Thursday, April 30, 2009

Bark, Saucers and Barns

I love tree bark. I know, it sounds a little bit like "I love lamp", but I do. (BTW Areli didn't know where "I love lamp" came from. Do you?) I love the texture and with these particular Birch trees (I think that's what it is) you get some very interesting detail and colors. These trees are part of the landscaping at the new Holston Medical Group office building. I was photographing them after I was picking up my hearing test results today and I locked myself out of my car. I called Areli to come pick me up and took some pictures in the mean time. Meanwhile, I am deaf and need hearing aids, but that is another story. I also took the following pictures of the log cabin barn and hub-cap on a fence post (VW).

I am always asking Areli, as we drive around East Tennessee, if she notices this, or knows what that is, or why do they do that. She rarely sees, or notices or knows. I wonder what she is spaced out on while I am driving and why she doesn't possess an adequate knowledge of farm handy craft and methods. But, never-the-less, one day I asked her if she knew why there were coffee cans on top of the wooden fence post we were driving past. She didn't know so I proceeded to tell her it was to keep the rain from running down inside the post and rotting it out. Other methods are to cut the top of the post off at a slant, use a flat rock or cap it by some other means. Today I found a fence post with a Volkswagen hub-cap nailed to the top. I liked this method but it does not seem as economical as a flat rock. I mean, how many Volkswagens were in Tennessee when they were building barns from rough hewn logs in the stile of a log cabin? I also wonder if she really appreciates my practical knowledge or just feels degraded by my feeble attempts to impress her by poking pin-holes in her self esteem. Which leads me to- if you look close you can see my reflection in the edge of the hub-cap. It's like I've been abducted by the alien mother ship and my distorted visage is last thing anyone will ever see of me. The latter is probably my best assessment in this whole paragraph.

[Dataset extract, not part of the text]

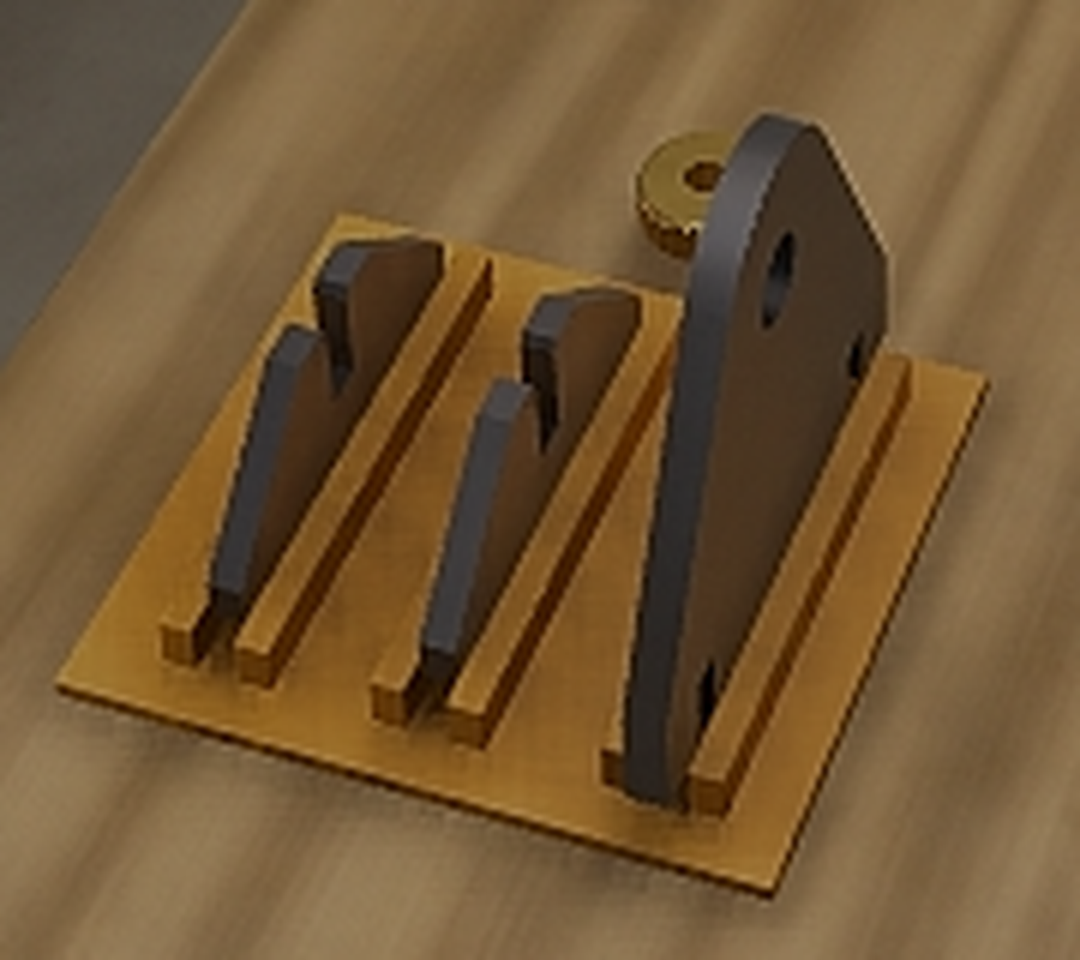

The sign on the door is posted by the insurance company offering a one thousand dollar reward for information leading to the arrest and conviction of anyone vandalizing this property. The property stands adjacent the new medical building which you can see blurred to the left of the image. Why it is still standing in the first place is probably a matter of historic disposition. I would love to take it apart and restore it in another location... another story. The barn, as you can see, is completely charred on this side, but not on the others, and the door was probably added again after that. I'd say more than ten or fifteen years ago and since the seventies when the Volkswagen Beetle was first popular. Who knows? It was probably in use still around that time and most of the development probably came after, the tools and implements still appear to be inside along with the mummified, now hairless, remains of a rodent, probably a musk rat (I have a picture if you ask). Now only the pasture is used and that for a lone red horse, wet and matted by the recent rain and humidity. It wouldn't come to the fence so I refused to photograph it with my macro lens. In the future, please use this illustration to explain the mechanism of chinking logs the next time the subject comes up with your spouse.

Thursday, April 23, 2009

Following Father



We often expect our children to follow us into strange places. Last Saturday, the family and I were out on on of our East Tennessee excursions, following the the narrow mountain roads around hill and dale to see-what-we could see. I guess it is my grown up version of traipsing through the woods that I remember so fondly doing as a boy. I loved to walk in the woods. But, I was never pretentious enough to call it a hike. It was always too unofficial for me and I assumed it required hiking boots and a pack piled high with provisions and paraphernalia. Only lately have I dared to call them hikes, or as Areli like to coin them, "death-hikes". Well, needless to say, no one has ever died on one. Maybe a bug-bite or scrape, but definitely no death.

In fact, they are life to me. They are the life I share with my children. I always see in the future. In this instance I am envisioning Mammaw Hailey laying in bed next to her grand children and telling them fanciful and captivating stories of how her wild and adventurous father led them through timber and train tracks in search of fairy houses and mysterious waterfalls. Wide-eyed the wee ones peer into the darkness of their imagined yester-year when Great-Papa Jon roamed the earth with a whittled walking stick in hand and camera at the ready; packing little Emma on his hip while fishing Abby out of the creek. Then wading with all three in tow, knee-deep into the babbling brook and dare I say it, into the tunnel with the dark slippery mud signed by raccoon and littered with cobble. Listen over-head as the train rumbles down the Clinchfield Rail Line. Great Grandma Areli could be heard laying on the horn as the noise from the train subsides and we ran splashing and slipping in the dark mud, out of the tunnel and up the spring planted weedy banks of the creek to the CRV. "Where have you been? You said five minutes" Great Grandma says. "Sorry, we found a magical water-fall and had to explore it", replies Great-Papa Jon.